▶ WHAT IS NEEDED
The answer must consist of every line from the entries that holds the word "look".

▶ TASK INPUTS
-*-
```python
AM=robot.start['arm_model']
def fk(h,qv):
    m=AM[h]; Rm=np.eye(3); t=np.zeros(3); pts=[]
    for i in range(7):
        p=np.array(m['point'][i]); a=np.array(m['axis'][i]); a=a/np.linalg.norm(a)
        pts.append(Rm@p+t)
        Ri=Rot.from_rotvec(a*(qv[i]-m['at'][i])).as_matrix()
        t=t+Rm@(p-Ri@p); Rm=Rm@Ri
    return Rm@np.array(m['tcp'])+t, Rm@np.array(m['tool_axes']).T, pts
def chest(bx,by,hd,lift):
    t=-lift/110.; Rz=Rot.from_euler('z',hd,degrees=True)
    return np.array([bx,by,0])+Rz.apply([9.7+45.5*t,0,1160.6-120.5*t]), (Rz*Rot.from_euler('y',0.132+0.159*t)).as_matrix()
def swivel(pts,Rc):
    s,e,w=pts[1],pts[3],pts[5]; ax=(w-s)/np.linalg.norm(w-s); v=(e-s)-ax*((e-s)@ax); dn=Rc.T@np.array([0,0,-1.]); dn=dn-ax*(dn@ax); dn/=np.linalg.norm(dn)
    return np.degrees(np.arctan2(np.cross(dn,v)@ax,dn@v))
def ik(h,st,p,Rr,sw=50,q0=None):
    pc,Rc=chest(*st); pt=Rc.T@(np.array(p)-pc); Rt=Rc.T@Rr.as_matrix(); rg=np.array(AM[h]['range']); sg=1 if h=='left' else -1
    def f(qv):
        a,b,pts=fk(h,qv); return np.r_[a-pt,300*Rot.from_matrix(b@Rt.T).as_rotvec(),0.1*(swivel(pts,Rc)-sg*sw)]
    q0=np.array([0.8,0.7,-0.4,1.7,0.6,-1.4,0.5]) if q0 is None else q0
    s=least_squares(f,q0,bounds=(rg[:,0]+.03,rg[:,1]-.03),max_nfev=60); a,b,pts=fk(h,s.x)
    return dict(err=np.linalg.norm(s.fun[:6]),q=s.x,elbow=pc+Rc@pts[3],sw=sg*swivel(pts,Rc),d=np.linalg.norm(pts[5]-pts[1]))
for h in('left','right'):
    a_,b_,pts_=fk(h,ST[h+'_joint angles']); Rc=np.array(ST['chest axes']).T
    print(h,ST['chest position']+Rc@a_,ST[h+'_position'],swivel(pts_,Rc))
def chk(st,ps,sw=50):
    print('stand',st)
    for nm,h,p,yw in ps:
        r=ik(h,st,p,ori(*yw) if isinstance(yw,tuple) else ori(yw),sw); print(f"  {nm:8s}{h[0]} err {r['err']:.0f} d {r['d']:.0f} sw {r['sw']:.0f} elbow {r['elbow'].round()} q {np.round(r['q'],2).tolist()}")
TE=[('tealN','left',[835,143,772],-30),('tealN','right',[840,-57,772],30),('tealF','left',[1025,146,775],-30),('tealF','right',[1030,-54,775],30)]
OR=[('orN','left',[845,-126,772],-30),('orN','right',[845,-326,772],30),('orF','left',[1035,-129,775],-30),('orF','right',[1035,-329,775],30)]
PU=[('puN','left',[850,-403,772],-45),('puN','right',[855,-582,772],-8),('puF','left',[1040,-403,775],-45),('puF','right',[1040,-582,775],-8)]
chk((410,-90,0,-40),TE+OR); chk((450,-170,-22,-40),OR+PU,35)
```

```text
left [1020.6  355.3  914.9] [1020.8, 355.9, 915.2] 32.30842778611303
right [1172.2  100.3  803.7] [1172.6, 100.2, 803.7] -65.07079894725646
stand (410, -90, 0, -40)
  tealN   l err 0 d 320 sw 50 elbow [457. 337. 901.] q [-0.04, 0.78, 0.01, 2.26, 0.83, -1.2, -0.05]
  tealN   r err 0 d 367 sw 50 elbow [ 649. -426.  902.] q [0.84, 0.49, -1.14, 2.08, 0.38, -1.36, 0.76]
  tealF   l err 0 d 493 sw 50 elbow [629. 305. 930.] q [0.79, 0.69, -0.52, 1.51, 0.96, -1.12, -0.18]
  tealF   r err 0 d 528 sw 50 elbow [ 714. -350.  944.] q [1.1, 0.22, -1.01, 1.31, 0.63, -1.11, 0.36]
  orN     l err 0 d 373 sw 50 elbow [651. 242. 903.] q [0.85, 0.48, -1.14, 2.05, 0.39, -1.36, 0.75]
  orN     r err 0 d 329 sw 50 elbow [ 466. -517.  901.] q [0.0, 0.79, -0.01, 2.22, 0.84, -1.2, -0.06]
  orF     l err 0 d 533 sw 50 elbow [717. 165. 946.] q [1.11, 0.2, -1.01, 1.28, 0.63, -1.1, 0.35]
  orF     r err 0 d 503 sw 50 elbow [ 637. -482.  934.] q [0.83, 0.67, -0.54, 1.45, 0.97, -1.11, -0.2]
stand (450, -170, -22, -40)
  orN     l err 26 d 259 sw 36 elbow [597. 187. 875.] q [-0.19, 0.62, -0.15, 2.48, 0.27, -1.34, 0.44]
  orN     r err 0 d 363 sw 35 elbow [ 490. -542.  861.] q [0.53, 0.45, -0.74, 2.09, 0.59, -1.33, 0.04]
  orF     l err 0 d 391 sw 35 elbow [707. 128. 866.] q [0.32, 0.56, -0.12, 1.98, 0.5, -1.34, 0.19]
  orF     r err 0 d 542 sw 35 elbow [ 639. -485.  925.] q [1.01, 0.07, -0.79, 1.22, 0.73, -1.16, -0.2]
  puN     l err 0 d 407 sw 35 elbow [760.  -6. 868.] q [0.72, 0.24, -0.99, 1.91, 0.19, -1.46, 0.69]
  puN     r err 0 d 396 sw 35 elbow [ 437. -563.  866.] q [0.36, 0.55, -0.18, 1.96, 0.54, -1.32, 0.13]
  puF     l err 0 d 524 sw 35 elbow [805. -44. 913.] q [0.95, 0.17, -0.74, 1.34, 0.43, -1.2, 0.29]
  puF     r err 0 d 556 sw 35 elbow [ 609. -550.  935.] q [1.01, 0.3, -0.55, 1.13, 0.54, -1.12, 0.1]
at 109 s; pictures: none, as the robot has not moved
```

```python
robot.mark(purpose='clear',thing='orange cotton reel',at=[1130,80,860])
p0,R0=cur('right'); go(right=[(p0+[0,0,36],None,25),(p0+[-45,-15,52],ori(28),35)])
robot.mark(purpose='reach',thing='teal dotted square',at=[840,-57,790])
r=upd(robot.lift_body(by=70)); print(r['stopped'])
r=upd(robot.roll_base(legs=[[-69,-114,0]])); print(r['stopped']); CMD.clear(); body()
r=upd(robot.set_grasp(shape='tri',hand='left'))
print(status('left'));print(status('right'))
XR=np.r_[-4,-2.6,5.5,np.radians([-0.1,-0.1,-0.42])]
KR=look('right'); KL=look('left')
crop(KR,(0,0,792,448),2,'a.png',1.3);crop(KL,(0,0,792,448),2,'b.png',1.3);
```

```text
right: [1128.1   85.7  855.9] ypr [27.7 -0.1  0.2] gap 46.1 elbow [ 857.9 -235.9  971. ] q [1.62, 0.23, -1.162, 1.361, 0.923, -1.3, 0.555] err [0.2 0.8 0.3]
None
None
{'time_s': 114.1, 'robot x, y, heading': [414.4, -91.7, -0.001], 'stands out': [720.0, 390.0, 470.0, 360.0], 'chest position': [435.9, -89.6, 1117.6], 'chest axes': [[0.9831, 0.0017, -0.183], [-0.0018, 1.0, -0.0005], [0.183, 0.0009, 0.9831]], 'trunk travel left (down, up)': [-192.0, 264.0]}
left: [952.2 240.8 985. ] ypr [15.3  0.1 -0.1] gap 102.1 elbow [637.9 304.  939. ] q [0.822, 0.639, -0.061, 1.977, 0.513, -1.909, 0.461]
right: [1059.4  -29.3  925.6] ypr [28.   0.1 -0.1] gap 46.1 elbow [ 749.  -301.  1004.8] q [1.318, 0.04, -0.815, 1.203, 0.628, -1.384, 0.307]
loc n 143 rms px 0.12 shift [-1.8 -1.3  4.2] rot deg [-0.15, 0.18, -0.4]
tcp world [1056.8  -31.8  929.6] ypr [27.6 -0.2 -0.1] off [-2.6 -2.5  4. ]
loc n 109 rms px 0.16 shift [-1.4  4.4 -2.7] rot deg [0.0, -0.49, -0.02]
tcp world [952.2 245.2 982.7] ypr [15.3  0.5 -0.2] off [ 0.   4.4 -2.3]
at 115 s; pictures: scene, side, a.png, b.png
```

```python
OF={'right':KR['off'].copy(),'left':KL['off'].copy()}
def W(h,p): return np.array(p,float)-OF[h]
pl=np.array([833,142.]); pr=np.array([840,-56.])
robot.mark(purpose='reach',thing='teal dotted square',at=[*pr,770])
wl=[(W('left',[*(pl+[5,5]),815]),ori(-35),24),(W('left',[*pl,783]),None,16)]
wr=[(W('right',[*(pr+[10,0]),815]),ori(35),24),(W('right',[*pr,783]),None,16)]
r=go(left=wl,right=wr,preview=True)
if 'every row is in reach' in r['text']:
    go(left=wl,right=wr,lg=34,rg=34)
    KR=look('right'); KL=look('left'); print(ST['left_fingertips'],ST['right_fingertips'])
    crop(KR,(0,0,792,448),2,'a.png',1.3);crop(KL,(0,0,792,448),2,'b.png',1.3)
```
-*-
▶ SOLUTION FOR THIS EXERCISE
KR=look('right'); KL=look('left')
    KR=look('right'); KL=look('left'); print(ST['left_fingertips'],ST['right_fingertips'])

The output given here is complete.